When I had just started my first real job after fellowship at St. Christopher's Hospital for Children in Philadelphia in 1984, I made my first visit to an outreach clinic at a nearby hospital. There I met an agitated and angry mother. Her until then perfect young son had experienced a seizure or two. She wanted her son to be seen by the finest pediatric neurologist, the eminence grise, Dr. Warren Grover. Unbeknownst to her, upon my arrival on the scene, I was substituted for Dr. Grover and she was to see a wet behind the ears pediatric neurologist just out of training.
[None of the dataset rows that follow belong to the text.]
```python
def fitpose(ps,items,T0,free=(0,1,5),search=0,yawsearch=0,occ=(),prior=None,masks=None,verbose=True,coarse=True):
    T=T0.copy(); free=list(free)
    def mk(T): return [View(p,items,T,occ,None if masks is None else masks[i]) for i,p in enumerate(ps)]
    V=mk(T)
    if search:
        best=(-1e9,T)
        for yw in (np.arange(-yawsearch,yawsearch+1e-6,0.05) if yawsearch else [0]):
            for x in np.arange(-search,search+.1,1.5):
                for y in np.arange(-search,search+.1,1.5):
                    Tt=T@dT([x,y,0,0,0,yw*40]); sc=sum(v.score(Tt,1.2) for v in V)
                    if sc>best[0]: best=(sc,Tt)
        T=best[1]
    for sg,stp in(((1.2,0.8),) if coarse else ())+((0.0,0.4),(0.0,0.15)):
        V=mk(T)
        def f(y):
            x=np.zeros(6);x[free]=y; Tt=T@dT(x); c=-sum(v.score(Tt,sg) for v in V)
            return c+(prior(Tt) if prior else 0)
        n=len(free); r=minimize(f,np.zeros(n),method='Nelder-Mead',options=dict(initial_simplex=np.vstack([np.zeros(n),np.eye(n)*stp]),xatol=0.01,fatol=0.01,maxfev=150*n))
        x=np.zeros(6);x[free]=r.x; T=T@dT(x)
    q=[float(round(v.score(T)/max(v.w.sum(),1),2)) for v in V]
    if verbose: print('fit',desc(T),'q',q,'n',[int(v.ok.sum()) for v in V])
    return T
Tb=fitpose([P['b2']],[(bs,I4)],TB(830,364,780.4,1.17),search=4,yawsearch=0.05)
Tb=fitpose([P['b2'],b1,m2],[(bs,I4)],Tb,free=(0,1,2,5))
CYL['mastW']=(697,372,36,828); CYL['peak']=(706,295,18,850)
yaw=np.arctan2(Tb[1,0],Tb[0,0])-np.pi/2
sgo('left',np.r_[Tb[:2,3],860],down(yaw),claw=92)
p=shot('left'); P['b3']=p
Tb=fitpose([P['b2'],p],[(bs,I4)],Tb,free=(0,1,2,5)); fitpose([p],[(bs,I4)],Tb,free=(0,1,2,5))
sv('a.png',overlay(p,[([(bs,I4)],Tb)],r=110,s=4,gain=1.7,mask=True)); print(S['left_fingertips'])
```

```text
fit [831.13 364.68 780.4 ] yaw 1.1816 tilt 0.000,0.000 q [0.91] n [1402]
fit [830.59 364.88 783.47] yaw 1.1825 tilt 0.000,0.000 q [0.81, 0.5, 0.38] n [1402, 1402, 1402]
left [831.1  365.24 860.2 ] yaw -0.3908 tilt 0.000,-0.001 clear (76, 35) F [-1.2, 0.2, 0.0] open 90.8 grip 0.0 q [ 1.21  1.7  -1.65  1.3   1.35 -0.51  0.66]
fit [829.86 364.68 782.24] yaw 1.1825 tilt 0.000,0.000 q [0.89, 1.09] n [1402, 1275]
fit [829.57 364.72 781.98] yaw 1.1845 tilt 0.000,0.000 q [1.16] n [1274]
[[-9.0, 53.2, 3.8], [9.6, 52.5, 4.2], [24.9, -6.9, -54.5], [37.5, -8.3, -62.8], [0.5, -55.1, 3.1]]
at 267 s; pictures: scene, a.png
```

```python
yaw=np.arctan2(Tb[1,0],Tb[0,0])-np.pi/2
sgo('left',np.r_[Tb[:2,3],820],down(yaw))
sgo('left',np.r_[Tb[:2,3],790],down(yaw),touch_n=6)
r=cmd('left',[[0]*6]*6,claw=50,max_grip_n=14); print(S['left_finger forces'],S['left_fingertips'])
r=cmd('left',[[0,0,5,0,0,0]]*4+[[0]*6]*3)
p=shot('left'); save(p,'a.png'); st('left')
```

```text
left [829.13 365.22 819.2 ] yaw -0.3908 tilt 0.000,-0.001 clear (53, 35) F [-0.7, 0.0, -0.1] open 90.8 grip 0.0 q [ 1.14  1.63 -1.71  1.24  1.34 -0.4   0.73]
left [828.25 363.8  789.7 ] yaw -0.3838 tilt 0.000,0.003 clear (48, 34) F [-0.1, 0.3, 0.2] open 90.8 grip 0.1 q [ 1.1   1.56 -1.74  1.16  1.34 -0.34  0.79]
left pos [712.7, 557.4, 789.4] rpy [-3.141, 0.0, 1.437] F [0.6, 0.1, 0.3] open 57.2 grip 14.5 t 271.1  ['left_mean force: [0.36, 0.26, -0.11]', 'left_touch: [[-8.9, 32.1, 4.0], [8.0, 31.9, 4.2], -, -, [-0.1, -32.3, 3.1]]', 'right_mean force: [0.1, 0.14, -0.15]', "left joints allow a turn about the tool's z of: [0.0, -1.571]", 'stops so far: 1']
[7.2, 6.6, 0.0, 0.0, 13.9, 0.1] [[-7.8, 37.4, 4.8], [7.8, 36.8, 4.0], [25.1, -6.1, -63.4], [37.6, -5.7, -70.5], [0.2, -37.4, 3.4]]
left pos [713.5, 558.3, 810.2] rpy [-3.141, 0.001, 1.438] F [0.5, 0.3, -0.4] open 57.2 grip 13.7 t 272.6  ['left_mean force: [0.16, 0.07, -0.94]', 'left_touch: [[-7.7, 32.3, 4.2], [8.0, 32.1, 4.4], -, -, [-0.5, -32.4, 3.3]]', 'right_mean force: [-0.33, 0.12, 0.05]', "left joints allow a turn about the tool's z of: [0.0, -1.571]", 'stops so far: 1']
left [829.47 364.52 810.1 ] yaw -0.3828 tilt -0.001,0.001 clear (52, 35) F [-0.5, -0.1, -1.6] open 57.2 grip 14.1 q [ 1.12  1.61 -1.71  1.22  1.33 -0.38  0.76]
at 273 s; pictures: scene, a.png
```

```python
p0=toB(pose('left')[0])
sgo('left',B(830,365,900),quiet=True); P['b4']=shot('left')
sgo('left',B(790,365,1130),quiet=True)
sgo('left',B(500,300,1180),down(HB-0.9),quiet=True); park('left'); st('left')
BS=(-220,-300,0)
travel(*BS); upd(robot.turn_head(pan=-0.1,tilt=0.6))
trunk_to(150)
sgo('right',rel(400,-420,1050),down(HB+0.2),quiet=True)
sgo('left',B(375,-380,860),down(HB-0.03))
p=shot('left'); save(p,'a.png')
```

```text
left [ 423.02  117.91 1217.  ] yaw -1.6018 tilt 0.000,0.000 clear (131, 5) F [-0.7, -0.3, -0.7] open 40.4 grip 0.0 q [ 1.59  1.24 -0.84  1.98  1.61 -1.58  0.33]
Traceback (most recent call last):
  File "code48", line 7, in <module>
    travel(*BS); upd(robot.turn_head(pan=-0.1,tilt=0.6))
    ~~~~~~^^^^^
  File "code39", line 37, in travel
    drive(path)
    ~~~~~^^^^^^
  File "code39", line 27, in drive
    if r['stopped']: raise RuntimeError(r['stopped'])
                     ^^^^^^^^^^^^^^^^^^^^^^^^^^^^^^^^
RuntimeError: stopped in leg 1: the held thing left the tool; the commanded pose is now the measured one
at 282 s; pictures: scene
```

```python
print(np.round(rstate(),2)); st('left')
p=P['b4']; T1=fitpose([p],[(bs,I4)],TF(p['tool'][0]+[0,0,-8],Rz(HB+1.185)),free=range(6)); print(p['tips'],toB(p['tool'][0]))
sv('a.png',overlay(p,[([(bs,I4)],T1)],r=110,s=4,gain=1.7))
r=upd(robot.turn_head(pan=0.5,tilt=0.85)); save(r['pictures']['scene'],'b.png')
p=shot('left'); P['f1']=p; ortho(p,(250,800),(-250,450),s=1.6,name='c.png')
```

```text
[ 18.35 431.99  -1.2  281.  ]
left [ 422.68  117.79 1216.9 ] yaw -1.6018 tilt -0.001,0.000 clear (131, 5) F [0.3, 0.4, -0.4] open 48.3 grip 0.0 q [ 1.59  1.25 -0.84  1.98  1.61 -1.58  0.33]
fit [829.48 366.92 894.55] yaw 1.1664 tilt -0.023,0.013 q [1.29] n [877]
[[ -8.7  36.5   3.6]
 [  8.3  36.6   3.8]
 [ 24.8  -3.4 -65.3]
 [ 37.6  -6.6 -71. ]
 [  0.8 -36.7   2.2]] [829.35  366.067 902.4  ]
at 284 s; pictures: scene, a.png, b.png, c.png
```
I indicated that I understood her plight and indicated that she could reschedule with Dr. Grover. "Are you board certified?" "Board eligible," I explained. She said, "Well, I'm here and you're here. We might as well go ahead." It was a great start. Her son had focal abnormalities on his EEG and he was started on carbamazepine. When cerebral imaging was done, it was clear that he had tuberous sclerosis. So I then needed to explain to this rather volatile and distrusting mother that her child had a diagnosis with multiple implications which he had a 50% chance of passing to his offspring, that there was a possibility that she or the father also had this disorder and that, if one of them did, there was a 50% likelihood of his siblings being affected. She and her son stayed with me until I left Philadelphia.